So the general story is "we draw identical marbles (with replacement) and place them randomly in 3 different bins" (generic stars / bars), we continue drawing until a bin has exactly 10 marbles.
- I would like to find the distribution.
I assumed that finding the total number of combinations would be easier if I partition the space by total number of marbles drawn {10,11,...,28} and then count the combinations for each. However the generic stars / bars solution doesn't apply since the restriction on each bin is 0=<Bi<=10 and least one bin has exactly 10. I looked at various solutions involving restrictions and generatic functions but can't quite find the right one.
In addition to the above restrictions every time we draw a marble there is a 1/5 chance to draw 2 marbles instead and place them in one bin.

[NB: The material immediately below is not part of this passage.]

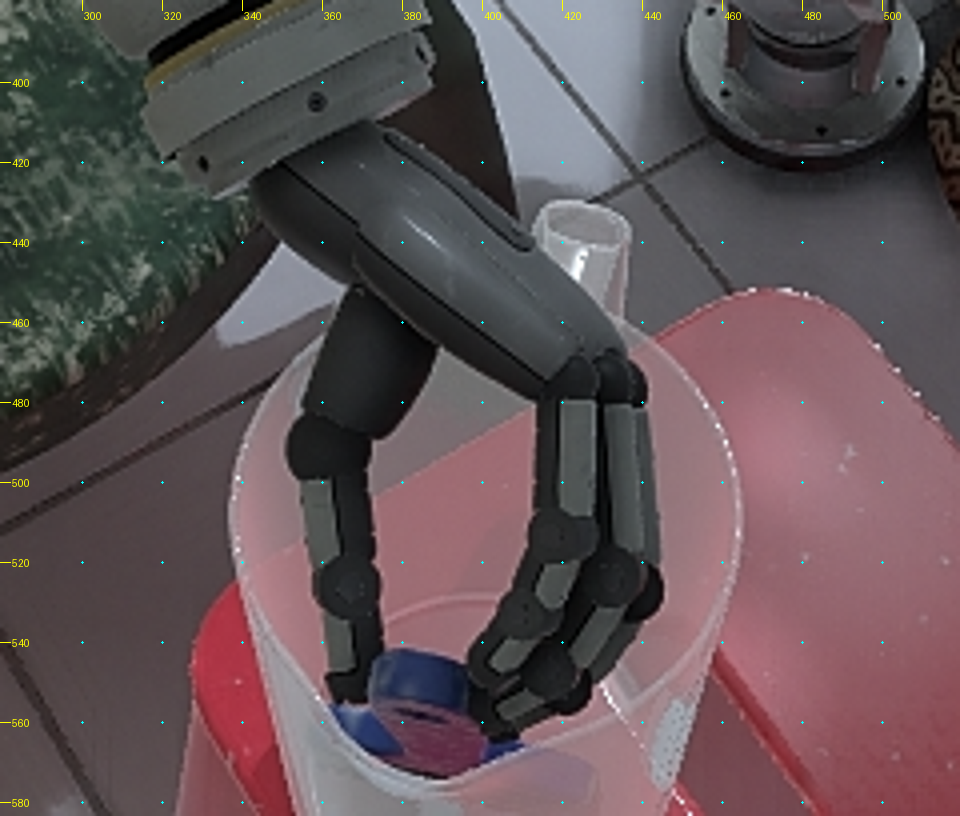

There is 1/10 chance to draw 3 marbles and place each in a different bin, this is in addition to #2, ie. #2 can happen, #3 can and 2 and 3 can ie. 2/100 chance to draw 6 balls and place 2 in each bin.
(Edit) Some clarifications:
A: I'm looking for the chance that we drew exactly 10,11... or 28 times for the base case, eg. there are exactly 3 ways to have drawn 10 times. So the order in which the bins are filled does matter here.
B: As to #2, #3 as I mentioned in A the order in which the bins are filled matters since I'm looking at the distribution of the various sums. The bins overflow (ie. if you have 9 and place 2 you still have 10), and yes with #3 it's possible to have 10 marbles in all 3 bins (in the base case however that would be impossible since process stops when we reach 10 in any).
I guess an alternative way to describe the base case would be we have a 3 sided die (A,B,C), we roll a die until we have either 10 A's or 10 B's or 10 C's, what is the chance to have rolled 10 times, 11 times etc.
for #2 and #3, the die would be weighted with each side representing the combinations (we get 1 A, or we get 2 B's or we get ABC etc).